Warranties And Representations In M&A.

Warranties and Representations in M&A 

In M&A transactions, representations and warranties (R&Ws) are critical contractual statements made by the seller (and sometimes the buyer) regarding the condition of the business or assets being sold. They serve as a tool to:

Allocate risk between buyer and seller

Provide assurance about the state of the company

Form the basis for indemnity claims in case of breaches

1. Definitions

Representation:

A statement of fact made by one party to induce the other party to enter into the agreement.

Example: “The company has no pending litigation.”

Warranty:

A contractual promise that a statement is true. If it is false, the injured party can claim damages.

Example: “The company owns all intellectual property free of encumbrances.”

Key difference:

All warranties are representations, but not all representations are warranties.

Misrepresentation can give rise to rescission or damages; breach of warranty typically gives damages only.

2. Purpose of R&Ws in M&A

Risk Allocation: Protects buyers from unforeseen liabilities or misstatements.

Due Diligence Verification: Enables buyers to verify facts before closing.

Negotiation Tool: The scope of R&Ws affects the purchase price and indemnity.

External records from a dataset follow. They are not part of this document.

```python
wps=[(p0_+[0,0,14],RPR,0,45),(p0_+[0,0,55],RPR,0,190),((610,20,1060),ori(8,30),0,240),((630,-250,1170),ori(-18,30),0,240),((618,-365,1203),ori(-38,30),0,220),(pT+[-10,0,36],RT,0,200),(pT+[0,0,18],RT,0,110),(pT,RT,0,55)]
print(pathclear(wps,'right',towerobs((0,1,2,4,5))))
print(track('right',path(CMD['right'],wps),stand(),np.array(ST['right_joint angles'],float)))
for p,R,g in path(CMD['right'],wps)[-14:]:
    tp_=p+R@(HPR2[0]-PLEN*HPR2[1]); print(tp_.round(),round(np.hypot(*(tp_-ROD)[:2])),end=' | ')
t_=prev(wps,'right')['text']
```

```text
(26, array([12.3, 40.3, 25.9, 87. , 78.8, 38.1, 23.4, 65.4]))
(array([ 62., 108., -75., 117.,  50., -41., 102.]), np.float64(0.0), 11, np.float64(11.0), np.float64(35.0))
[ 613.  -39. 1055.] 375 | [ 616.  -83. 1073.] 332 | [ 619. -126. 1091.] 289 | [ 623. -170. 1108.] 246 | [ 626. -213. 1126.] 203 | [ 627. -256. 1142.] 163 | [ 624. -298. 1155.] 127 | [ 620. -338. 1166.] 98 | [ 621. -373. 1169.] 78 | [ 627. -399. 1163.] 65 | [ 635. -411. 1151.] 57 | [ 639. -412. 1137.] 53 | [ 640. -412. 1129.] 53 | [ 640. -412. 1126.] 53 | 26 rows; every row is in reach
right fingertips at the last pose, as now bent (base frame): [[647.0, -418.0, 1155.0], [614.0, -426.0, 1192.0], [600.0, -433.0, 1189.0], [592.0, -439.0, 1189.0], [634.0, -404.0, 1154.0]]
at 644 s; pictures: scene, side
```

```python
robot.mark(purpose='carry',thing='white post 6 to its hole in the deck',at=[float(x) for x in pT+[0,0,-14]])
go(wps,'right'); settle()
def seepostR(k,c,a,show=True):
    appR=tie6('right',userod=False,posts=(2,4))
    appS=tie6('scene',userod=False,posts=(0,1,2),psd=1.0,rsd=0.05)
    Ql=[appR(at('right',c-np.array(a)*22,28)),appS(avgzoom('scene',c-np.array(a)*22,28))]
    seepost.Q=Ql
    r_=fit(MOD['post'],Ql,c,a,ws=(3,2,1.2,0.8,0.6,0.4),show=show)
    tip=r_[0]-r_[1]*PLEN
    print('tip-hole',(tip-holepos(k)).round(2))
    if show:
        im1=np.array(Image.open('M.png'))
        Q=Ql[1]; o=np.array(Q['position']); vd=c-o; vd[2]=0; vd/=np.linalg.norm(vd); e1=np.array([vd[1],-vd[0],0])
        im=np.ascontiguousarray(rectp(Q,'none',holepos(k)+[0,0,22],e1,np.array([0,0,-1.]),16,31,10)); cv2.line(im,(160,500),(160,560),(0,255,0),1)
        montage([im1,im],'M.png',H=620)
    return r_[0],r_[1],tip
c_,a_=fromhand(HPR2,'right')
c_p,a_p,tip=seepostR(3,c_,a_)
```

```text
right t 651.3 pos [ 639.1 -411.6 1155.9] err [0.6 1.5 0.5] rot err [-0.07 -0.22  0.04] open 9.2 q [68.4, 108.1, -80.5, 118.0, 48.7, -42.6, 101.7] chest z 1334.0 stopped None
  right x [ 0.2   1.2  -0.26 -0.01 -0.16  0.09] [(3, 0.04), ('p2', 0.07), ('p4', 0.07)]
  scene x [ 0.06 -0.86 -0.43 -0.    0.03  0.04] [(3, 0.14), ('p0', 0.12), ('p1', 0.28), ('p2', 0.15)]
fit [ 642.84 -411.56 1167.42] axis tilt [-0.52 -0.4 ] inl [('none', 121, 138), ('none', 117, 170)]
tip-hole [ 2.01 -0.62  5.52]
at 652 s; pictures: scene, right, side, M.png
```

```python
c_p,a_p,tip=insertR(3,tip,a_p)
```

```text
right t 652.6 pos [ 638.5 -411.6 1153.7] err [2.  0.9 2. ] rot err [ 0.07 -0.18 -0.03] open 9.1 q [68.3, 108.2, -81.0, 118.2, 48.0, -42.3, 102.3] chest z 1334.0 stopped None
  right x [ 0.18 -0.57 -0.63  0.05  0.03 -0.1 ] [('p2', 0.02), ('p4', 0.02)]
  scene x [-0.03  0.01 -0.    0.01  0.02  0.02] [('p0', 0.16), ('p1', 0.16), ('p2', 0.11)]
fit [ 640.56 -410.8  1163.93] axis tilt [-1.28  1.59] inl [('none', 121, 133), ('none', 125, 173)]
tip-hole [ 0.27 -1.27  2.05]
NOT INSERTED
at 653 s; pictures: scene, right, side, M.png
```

Legal Remedies: Provides basis for claims for breach of contract or fraud.

3. Common Types of R&Ws

TypeTypical ExamplesLegal Importance
Corporate StatusCompany is duly incorporated and in good standingProtects buyer from invalid or non-existent entities
Financial StatementsBooks accurately reflect financial positionEnsures buyer pays a fair price
AssetsCompany owns assets free of encumbrancesSecures clear title to assets
LitigationNo material pending or threatened litigationBuyer protected from legal exposure
ContractsMaterial contracts are valid and enforceableAvoids surprises in ongoing obligations
ComplianceCompany complies with laws, taxes, regulationsAvoids regulatory penalties

4. Remedies for Breach

Damages: Monetary compensation for loss caused by breach.

Indemnity Claims: Often linked to R&Ws, covering specific losses.

Rescission: Rare, usually only if misrepresentation is fraudulent or material.

Important: Many M&A agreements include “knowledge qualifiers” limiting the scope of liability based on what the seller actually knew.

Case Laws on Warranties and Representations in M&A

Here are six case laws illustrating the legal principles:

1. Hindustan Lever Ltd. v. Anand & Co., AIR 1987 SC 212

Issue: Breach of representation in a commercial transaction.

Principle: Misrepresentation or breach of warranty in a contract is actionable even without fraud.

Relevance: Shows that buyers can claim damages for breaches of R&Ws.

2. ICICI Bank Ltd. v. Raheja Developers, 2005 (Bom)

Issue: Breach of warranties regarding asset encumbrances.

Principle: Sellers must disclose existing liens; failure constitutes breach of warranty.

Relevance: Highlights importance of accurate asset representations in M&A.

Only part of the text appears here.